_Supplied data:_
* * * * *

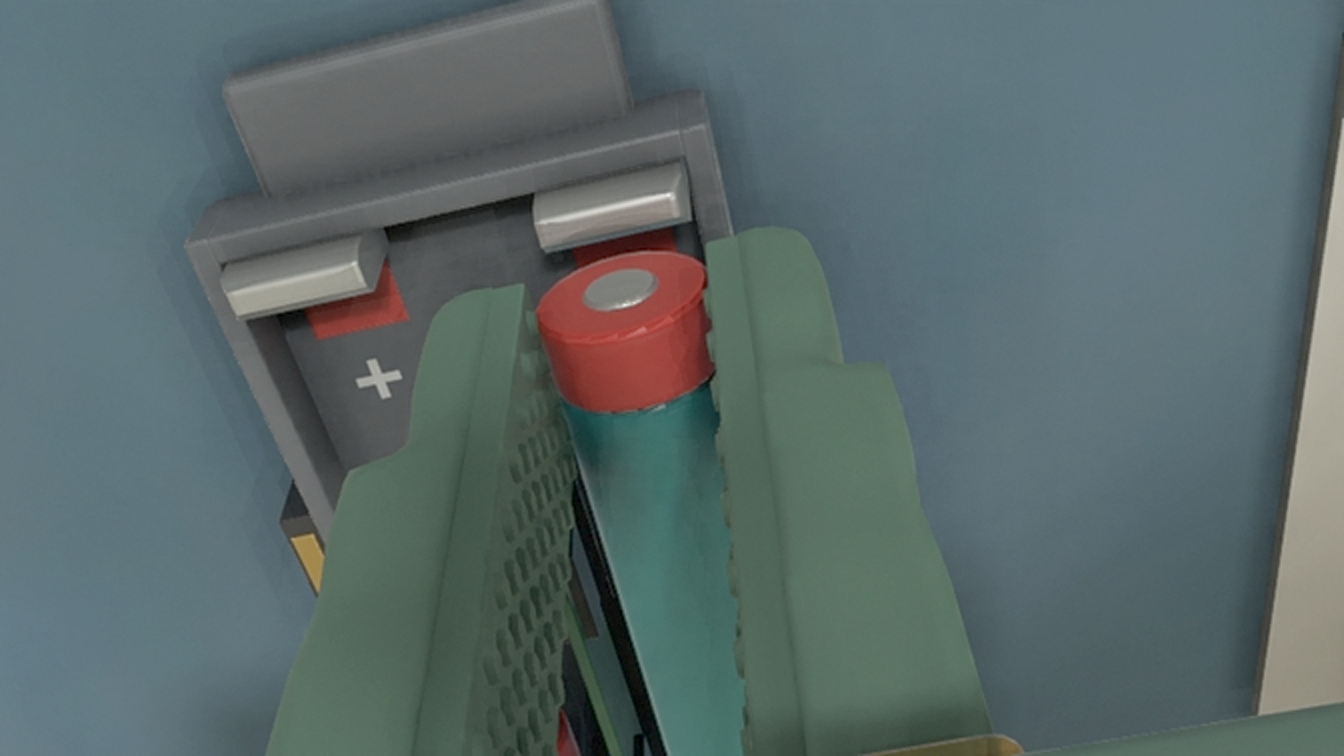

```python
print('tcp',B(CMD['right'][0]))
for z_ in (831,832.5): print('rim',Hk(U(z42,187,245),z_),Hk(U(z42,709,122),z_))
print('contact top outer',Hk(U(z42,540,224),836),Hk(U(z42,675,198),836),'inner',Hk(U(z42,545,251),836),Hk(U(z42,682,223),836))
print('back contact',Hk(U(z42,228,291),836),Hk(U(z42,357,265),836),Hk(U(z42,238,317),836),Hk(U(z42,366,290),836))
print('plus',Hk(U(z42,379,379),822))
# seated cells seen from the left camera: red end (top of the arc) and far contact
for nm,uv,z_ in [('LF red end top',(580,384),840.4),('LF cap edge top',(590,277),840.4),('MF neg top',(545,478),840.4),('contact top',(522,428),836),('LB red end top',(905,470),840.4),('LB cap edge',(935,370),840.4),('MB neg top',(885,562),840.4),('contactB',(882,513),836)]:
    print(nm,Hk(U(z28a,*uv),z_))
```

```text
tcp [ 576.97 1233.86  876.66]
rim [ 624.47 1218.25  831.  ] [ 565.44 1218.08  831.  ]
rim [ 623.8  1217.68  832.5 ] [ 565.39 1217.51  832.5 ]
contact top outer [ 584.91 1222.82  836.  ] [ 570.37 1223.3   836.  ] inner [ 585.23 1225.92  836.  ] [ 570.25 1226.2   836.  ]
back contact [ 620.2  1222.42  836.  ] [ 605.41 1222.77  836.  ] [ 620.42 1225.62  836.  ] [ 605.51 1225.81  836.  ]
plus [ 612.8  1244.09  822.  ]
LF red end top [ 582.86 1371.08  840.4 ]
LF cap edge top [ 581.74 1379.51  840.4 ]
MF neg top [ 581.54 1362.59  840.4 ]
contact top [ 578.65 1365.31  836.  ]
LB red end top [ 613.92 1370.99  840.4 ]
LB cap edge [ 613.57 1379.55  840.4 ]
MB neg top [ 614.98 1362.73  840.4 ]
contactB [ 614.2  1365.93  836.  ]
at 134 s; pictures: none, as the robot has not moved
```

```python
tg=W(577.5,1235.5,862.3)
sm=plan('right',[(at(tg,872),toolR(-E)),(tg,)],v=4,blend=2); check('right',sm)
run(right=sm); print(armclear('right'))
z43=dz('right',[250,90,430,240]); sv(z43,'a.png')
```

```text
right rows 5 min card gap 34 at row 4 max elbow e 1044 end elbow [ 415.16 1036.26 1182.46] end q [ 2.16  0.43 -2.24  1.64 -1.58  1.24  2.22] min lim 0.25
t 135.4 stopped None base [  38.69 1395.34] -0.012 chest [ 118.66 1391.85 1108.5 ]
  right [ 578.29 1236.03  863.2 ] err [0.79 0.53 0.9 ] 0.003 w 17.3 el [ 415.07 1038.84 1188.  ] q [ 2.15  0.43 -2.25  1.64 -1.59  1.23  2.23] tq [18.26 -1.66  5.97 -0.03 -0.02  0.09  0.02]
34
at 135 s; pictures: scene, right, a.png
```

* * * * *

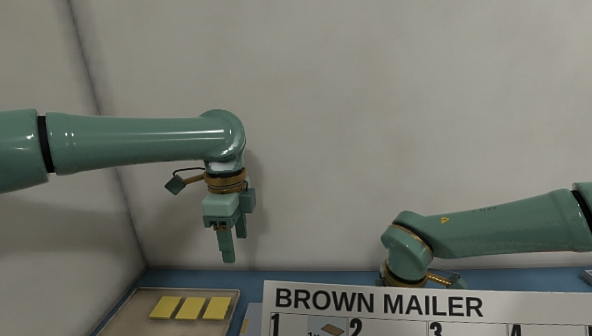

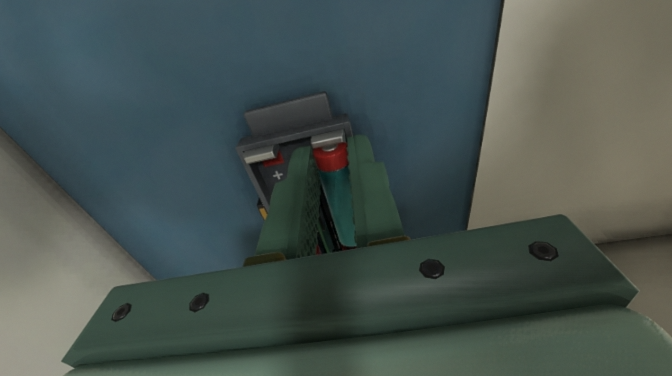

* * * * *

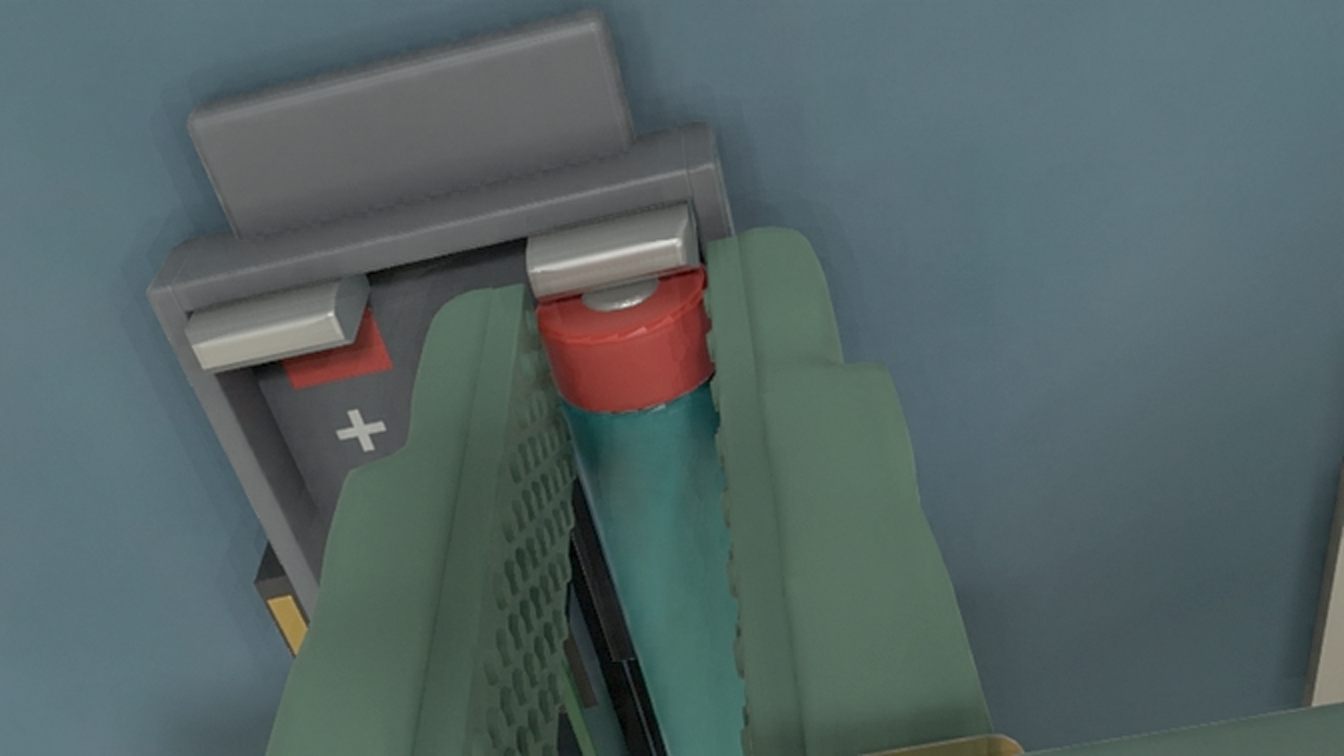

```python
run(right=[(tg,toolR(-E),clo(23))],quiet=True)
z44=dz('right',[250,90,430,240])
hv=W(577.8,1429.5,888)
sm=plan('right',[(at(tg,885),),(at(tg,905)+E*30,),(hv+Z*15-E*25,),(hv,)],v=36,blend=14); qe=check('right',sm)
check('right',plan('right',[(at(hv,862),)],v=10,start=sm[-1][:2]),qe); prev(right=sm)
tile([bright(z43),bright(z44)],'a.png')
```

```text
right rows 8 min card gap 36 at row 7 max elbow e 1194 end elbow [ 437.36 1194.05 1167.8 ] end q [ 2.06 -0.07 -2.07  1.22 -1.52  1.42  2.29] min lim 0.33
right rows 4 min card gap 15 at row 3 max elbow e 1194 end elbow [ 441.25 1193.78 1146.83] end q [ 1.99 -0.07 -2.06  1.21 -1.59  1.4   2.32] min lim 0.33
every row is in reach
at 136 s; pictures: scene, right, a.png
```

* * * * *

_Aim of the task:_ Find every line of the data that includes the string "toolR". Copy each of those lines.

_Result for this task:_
sm=plan('right',[(at(tg,872),toolR(-E)),(tg,)],v=4,blend=2); check('right',sm)
run(right=[(tg,toolR(-E),clo(23))],quiet=True)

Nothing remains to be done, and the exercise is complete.